Some other usages and uses of process substitution:

read -a list < <( od -Ad -w24 -t u2 /dev/urandom )
#  Read a list of random numbers from /dev/urandom,
#+ process with "od"
#+ and feed into stdin of "read" . . .

#  From "insertion-sort.bash" example script.
#  Courtesy of JuanJo Ciarlante.
cat <(ls -l)
# Same as     ls -l | cat

sort -k 9 <(ls -l /bin) <(ls -l /usr/bin) <(ls -l /usr/X11R6/bin)
# Lists all the files in the 3 main 'bin' directories, and sorts by filename.
# Note that three (count 'em) distinct commands are fed to 'sort'.

 
diff <(command1) <(command2)    # Gives difference in command output.

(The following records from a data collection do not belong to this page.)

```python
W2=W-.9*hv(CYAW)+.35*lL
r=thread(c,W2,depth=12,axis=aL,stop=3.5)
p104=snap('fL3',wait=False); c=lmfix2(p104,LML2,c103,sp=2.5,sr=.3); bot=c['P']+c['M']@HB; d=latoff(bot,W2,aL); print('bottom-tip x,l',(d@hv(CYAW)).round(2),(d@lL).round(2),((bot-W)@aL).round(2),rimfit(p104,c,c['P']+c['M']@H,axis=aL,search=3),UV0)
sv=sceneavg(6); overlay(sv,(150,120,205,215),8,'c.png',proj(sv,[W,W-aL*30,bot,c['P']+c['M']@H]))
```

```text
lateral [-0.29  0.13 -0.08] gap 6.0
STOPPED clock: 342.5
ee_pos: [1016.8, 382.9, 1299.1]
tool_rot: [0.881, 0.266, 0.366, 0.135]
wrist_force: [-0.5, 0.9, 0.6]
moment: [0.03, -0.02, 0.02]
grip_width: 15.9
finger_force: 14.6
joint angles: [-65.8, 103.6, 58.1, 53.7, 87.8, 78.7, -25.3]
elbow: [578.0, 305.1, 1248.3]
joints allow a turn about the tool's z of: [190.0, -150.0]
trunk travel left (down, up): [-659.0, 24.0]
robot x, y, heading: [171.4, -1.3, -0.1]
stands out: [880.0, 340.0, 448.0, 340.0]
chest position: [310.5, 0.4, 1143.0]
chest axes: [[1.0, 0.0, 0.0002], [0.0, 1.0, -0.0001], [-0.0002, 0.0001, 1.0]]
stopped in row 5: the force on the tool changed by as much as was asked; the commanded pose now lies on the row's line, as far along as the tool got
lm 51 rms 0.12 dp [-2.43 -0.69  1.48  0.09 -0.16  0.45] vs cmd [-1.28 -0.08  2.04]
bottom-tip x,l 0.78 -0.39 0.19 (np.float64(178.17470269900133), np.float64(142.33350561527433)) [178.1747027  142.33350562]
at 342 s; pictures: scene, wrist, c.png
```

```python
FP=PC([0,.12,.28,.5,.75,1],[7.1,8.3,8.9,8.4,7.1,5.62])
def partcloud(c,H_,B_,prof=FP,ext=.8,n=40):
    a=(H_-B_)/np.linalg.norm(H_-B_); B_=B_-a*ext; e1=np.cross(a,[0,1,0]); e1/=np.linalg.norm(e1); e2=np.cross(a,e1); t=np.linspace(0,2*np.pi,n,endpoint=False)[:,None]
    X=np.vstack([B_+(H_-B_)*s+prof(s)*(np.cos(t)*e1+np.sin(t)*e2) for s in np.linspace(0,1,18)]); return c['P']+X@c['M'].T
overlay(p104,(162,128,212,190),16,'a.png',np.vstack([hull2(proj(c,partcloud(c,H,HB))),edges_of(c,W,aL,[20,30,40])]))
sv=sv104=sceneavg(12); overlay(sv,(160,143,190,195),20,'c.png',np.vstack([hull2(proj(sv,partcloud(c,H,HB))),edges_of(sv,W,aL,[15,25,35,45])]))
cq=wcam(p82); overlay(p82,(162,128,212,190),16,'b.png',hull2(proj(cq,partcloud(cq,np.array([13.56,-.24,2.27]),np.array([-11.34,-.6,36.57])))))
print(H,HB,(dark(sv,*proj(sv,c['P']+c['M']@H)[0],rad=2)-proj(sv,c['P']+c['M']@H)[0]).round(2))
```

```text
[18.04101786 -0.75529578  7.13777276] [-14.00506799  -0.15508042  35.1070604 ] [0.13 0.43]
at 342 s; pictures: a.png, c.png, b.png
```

tar cf >(bzip2 -c > file.tar.bz2) $directory_name
# Calls "tar cf /dev/fd/?? $directory_name", and "bzip2 -c > file.tar.bz2".
#
# Because of the /dev/fd/<n> system feature,
# the pipe between both commands does not need to be named.
#
# This can be emulated.
#
bzip2 -c < pipe > file.tar.bz2&
tar cf pipe $directory_name
rm pipe
#        or
exec 3>&1
tar cf /dev/fd/4 $directory_name 4>&1 >&3 3>&- | bzip2 -c > file.tar.bz2 3>&-
exec 3>&-


# Thanks, StИphane Chazelas

A reader sent in the following interesting example of process substitution.

# Script fragment taken from SuSE distribution:

# --------------------------------------------------------------#
while read  des what mask iface; do
# Some commands ...
done < <(route -n)  
#    ^ ^  First < is redirection, second is process substitution.

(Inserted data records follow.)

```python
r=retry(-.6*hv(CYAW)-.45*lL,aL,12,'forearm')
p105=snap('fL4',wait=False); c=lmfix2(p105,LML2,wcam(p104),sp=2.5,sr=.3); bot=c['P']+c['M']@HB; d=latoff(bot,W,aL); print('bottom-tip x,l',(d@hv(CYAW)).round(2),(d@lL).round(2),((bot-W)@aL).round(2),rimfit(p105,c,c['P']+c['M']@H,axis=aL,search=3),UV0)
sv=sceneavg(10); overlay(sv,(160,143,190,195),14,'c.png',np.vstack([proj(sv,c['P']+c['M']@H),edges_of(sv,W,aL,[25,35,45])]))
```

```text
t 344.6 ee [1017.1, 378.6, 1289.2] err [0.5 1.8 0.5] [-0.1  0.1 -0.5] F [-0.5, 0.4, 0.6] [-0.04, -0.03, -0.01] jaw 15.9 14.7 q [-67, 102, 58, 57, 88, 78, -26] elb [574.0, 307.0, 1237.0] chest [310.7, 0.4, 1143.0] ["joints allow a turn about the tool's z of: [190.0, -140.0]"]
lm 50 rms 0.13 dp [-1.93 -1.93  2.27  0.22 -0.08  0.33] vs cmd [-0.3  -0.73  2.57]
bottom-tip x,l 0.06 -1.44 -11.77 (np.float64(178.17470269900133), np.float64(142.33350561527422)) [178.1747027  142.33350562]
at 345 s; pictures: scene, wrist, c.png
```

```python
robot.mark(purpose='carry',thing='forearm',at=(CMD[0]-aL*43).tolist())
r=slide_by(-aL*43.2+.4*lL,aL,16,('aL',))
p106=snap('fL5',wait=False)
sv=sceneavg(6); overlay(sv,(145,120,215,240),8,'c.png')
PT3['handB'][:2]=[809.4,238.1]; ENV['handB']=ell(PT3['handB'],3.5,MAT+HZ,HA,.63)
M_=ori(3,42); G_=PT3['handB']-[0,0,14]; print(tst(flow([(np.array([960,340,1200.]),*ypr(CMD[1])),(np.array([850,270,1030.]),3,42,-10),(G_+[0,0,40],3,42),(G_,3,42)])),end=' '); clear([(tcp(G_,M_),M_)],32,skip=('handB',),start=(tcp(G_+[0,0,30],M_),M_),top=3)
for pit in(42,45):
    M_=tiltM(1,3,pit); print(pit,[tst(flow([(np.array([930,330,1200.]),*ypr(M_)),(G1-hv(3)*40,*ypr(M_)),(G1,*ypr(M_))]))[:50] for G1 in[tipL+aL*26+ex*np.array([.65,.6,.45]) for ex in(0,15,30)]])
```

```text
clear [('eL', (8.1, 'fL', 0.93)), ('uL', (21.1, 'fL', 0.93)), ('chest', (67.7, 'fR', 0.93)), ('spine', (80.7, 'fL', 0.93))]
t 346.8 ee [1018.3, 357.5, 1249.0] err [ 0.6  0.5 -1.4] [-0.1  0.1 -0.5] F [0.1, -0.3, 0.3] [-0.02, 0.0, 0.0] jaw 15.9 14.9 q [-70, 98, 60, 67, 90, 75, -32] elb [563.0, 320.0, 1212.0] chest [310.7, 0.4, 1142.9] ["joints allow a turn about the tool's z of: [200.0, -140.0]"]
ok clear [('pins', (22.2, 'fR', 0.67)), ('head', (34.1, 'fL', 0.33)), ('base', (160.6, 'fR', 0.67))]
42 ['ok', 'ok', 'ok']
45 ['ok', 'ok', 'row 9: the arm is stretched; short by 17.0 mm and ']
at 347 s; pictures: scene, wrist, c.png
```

# To test it, let's make it do something.
while read  des what mask iface; do
  echo $des $what $mask $iface
done < <(route -n)  

# Output:
# Kernel IP routing table
# Destination Gateway Genmask Flags Metric Ref Use Iface
# 127.0.0.0 0.0.0.0 255.0.0.0 U 0 0 0 lo
# --------------------------------------------------------------#

#  As StИphane Chazelas points out,
#+ an easier-to-understand equivalent is:
route -n |
  while read des what mask iface; do   # Variables set from output of pipe.
    echo $des $what $mask $iface
  done  #  This yields the same output as above.
        #  However, as Ulrich Gayer points out . . .
        #+ this simplified equivalent uses a subshell for the while loop,
        #+ and therefore the variables disappear when the pipe terminates.
	
# --------------------------------------------------------------#
	
#  However, Filip Moritz comments that there is a subtle difference
#+ between the above two examples, as the following shows.

(
route -n | while read x; do ((y++)); done
echo $y # $y is still unset

while read x; do ((y++)); done < <(route -n)
echo $y # $y has the number of lines of output of route -n
)

More generally spoken
(
: | x=x
# seems to start a subshell like
: | ( x=x )
# while
x=x < <(:)
# does not
)

# This is useful, when parsing csv and the like.
# That is, in effect, what the original SuSE code fragment does.

Notes

[1]

This has the same effect as a named pipe (temp file), and, in fact, named pipes were at one time used in process substitution.